Saving Arafat, again

Time after time, Israel and the U.S. have made sure that the Palestinian leader survives the corruption of his regime, the doubts of his henchmen, and the anger of his people.

By Asla Aydintasbas
Published April 16, 2002 5:56PM (EDT)

Even as he remains holed up in his crumbling Ramallah compound, hungry, dirty, besieged, Yasser Arafat has enjoyed a good week. His meeting with Secretary of State Colin Powell on Sunday yielded little, but Powell is expected to return to see the Palestinian leader on Tuesday. And Israel's supposed concession on Sunday -- calling for an international peace conference, but without Arafat -- was roundly rejected by Arabs and Palestinians, who said there could be no peace talks without the Palestinian Authority chairman.

"People have no choice but to rally behind Arafat now," said one West Bank man, speaking on condition of anonymity. Before Israel isolated him at his Ramallah compound, Arafat's approval rating was hovering around 20 percent in polls cited by the BBC and others. But now, pictures of the Palestinian leader trapped in his headquarters, working by candlelight, are circling the globe, bringing Arafat his greatest glory since Oslo. In fact, Israel's military campaign has so far had the exact opposite of its desired political outcome, which was to isolate and discredit Arafat. Instead of clearing the way for independent leadership to emerge, as Israeli Prime Minister Ariel Sharon and President Bush both publicly said would be desirable, Israel's military sweep has reinstituted Arafat as the ultimate symbol of Palestinian nationalism, and America's lone Palestinian partner in peace.

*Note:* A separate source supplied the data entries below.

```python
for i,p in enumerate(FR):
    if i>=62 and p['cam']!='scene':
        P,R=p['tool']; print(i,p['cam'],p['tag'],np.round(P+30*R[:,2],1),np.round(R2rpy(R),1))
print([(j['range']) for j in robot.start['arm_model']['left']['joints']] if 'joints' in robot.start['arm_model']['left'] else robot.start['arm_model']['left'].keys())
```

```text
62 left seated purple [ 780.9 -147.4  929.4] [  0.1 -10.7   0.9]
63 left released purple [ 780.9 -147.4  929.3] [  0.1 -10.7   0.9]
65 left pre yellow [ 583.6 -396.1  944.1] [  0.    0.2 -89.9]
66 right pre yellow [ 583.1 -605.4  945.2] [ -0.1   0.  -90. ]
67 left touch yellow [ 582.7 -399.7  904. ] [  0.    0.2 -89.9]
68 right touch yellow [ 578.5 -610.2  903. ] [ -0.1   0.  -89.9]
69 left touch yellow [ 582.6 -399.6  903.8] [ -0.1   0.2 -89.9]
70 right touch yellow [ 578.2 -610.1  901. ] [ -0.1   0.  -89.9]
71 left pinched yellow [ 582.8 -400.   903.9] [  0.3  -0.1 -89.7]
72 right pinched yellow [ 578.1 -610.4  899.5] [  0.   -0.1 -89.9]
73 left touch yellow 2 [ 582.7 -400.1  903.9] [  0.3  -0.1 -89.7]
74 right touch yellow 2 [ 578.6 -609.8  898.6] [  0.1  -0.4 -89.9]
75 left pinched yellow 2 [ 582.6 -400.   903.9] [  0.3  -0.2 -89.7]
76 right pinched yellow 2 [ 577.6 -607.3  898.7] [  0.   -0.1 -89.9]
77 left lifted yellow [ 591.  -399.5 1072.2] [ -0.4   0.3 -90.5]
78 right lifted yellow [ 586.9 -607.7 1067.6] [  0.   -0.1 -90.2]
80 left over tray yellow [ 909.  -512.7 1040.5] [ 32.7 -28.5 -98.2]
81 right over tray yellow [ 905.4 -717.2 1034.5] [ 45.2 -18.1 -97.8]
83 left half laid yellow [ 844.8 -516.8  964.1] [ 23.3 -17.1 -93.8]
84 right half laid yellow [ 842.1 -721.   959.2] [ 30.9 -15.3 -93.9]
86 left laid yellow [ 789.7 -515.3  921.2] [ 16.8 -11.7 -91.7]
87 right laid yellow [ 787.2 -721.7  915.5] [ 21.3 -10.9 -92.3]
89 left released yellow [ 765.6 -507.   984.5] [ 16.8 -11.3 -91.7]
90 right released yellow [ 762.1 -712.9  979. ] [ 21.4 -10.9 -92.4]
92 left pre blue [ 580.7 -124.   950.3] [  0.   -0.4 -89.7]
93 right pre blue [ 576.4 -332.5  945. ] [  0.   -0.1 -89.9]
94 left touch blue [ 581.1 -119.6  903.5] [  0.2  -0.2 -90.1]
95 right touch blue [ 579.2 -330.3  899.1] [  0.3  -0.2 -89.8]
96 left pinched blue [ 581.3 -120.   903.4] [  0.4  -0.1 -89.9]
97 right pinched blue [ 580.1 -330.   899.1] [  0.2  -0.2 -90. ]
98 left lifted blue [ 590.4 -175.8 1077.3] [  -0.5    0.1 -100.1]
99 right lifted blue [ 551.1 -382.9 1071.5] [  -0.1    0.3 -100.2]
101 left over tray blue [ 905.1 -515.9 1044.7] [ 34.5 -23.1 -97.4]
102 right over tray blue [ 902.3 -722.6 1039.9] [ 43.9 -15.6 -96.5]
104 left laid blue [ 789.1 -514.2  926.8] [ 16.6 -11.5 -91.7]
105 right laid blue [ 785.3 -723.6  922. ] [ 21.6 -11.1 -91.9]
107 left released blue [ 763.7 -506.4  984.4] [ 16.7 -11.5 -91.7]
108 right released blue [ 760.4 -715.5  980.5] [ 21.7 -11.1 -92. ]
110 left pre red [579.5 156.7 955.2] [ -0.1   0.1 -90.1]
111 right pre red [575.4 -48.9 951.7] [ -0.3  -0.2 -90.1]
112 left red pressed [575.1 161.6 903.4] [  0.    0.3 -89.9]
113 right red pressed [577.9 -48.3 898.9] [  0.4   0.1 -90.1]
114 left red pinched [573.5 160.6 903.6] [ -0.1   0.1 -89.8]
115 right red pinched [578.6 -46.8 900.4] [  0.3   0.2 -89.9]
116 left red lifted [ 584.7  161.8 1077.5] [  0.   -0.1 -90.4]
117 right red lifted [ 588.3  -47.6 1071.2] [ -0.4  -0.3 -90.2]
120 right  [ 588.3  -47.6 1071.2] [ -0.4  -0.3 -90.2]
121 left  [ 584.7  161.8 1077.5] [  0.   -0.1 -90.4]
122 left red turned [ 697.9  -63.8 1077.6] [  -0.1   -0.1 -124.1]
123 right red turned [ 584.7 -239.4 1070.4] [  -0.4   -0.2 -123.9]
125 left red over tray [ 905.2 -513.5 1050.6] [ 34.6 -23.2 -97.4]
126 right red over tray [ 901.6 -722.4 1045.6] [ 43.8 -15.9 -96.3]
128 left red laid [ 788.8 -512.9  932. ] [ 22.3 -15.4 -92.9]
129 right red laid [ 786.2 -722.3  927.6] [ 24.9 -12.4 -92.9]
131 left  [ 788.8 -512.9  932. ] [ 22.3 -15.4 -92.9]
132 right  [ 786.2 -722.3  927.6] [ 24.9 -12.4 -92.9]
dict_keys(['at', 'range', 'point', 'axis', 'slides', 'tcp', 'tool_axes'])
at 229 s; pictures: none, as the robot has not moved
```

This is, of course, not the first time Israel has helped elevate the status of the Palestinian leader. Since the beginning of the Oslo peace process, Washington and Israel's desire to deal with a Palestinian strongman -- who could control his population, keep a tight lid on popular dissatisfaction in the West Bank and Gaza and deliver on promises to the West -- has consistently salvaged Arafat's standing with his people, despite his increasingly repressive ways. The start of the early 1990s peace process, for instance, was marked by Israel and the U.S. abandoning talks with leading West Bank independents and moderates, to embark on secret talks with the exiled PLO chairman instead. Former Israeli Prime Minister Itzhak Rabin used to defend shaking the hand of a man most Israelis considered a terrorist by arguing that only Arafat could handle Hamas and other troublemakers without worrying about "the Supreme Court and [the human rights organization] B'Tselem."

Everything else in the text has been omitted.